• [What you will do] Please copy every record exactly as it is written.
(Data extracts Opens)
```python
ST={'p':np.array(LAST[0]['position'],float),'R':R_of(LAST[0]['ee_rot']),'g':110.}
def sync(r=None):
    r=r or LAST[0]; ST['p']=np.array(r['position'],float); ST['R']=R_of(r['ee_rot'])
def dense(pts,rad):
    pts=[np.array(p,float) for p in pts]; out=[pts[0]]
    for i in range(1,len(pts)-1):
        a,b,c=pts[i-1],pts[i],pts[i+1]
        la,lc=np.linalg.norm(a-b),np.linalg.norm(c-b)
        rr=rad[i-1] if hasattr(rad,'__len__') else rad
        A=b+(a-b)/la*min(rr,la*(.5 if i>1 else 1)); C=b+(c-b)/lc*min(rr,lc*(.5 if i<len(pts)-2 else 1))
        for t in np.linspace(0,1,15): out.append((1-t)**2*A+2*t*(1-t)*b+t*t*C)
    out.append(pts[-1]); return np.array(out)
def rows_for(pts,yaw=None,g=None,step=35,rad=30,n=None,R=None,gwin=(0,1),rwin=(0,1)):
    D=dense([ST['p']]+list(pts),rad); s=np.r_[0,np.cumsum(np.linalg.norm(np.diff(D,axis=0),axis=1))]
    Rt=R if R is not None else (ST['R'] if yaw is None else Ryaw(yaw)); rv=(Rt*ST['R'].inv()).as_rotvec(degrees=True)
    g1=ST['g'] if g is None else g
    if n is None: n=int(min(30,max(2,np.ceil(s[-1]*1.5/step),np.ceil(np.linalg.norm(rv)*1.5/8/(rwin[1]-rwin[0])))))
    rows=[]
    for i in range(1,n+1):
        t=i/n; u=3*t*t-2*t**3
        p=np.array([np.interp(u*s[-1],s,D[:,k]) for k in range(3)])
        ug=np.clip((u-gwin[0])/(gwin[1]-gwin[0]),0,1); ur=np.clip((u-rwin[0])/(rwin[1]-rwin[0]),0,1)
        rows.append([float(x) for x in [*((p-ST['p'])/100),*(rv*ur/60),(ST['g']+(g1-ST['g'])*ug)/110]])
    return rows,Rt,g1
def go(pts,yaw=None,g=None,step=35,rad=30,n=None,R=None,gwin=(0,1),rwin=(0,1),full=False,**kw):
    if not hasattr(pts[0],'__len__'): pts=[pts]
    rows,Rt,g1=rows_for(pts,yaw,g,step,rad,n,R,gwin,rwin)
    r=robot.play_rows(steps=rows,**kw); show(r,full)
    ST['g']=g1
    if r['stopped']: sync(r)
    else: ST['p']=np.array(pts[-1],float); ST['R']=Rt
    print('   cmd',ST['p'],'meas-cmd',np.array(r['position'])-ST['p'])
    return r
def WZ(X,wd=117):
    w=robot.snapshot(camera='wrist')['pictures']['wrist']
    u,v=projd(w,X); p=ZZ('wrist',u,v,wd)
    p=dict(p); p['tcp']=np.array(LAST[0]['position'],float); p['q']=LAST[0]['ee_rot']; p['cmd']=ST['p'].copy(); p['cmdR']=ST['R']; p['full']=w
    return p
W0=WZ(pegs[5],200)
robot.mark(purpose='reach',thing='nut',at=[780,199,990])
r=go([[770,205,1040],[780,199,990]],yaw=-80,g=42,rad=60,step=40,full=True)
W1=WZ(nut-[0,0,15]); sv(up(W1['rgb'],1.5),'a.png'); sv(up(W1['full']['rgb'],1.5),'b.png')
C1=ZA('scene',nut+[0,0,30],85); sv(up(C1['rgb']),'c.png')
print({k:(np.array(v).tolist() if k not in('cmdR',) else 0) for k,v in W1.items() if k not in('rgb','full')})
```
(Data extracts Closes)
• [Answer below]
```python
ST={'p':np.array(LAST[0]['position'],float),'R':R_of(LAST[0]['ee_rot']),'g':110.}
def sync(r=None):
    r=r or LAST[0]; ST['p']=np.array(r['position'],float); ST['R']=R_of(r['ee_rot'])
def dense(pts,rad):
    pts=[np.array(p,float) for p in pts]; out=[pts[0]]
    for i in range(1,len(pts)-1):
        a,b,c=pts[i-1],pts[i],pts[i+1]
        la,lc=np.linalg.norm(a-b),np.linalg.norm(c-b)
        rr=rad[i-1] if hasattr(rad,'__len__') else rad
        A=b+(a-b)/la*min(rr,la*(.5 if i>1 else 1)); C=b+(c-b)/lc*min(rr,lc*(.5 if i<len(pts)-2 else 1))
        for t in np.linspace(0,1,15): out.append((1-t)**2*A+2*t*(1-t)*b+t*t*C)
    out.append(pts[-1]); return np.array(out)
def rows_for(pts,yaw=None,g=None,step=35,rad=30,n=None,R=None,gwin=(0,1),rwin=(0,1)):
    D=dense([ST['p']]+list(pts),rad); s=np.r_[0,np.cumsum(np.linalg.norm(np.diff(D,axis=0),axis=1))]
    Rt=R if R is not None else (ST['R'] if yaw is None else Ryaw(yaw)); rv=(Rt*ST['R'].inv()).as_rotvec(degrees=True)
    g1=ST['g'] if g is None else g
    if n is None: n=int(min(30,max(2,np.ceil(s[-1]*1.5/step),np.ceil(np.linalg.norm(rv)*1.5/8/(rwin[1]-rwin[0])))))
    rows=[]
    for i in range(1,n+1):
        t=i/n; u=3*t*t-2*t**3
        p=np.array([np.interp(u*s[-1],s,D[:,k]) for k in range(3)])
        ug=np.clip((u-gwin[0])/(gwin[1]-gwin[0]),0,1); ur=np.clip((u-rwin[0])/(rwin[1]-rwin[0]),0,1)
        rows.append([float(x) for x in [*((p-ST['p'])/100),*(rv*ur/60),(ST['g']+(g1-ST['g'])*ug)/110]])
    return rows,Rt,g1
def go(pts,yaw=None,g=None,step=35,rad=30,n=None,R=None,gwin=(0,1),rwin=(0,1),full=False,**kw):
    if not hasattr(pts[0],'__len__'): pts=[pts]
    rows,Rt,g1=rows_for(pts,yaw,g,step,rad,n,R,gwin,rwin)
    r=robot.play_rows(steps=rows,**kw); show(r,full)
    ST['g']=g1
    if r['stopped']: sync(r)
    else: ST['p']=np.array(pts[-1],float); ST['R']=Rt
    print('   cmd',ST['p'],'meas-cmd',np.array(r['position'])-ST['p'])
    return r
def WZ(X,wd=117):
    w=robot.snapshot(camera='wrist')['pictures']['wrist']
    u,v=projd(w,X); p=ZZ('wrist',u,v,wd)
    p=dict(p); p['tcp']=np.array(LAST[0]['position'],float); p['q']=LAST[0]['ee_rot']; p['cmd']=ST['p'].copy(); p['cmdR']=ST['R']; p['full']=w
    return p
W0=WZ(pegs[5],200)
robot.mark(purpose='reach',thing='nut',at=[780,199,990])
r=go([[770,205,1040],[780,199,990]],yaw=-80,g=42,rad=60,step=40,full=True)
W1=WZ(nut-[0,0,15]); sv(up(W1['rgb'],1.5),'a.png'); sv(up(W1['full']['rgb'],1.5),'b.png')
C1=ZA('scene',nut+[0,0,30],85); sv(up(C1['rgb']),'c.png')
print({k:(np.array(v).tolist() if k not in('cmdR',) else 0) for k,v in W1.items() if k not in('rgb','full')})
```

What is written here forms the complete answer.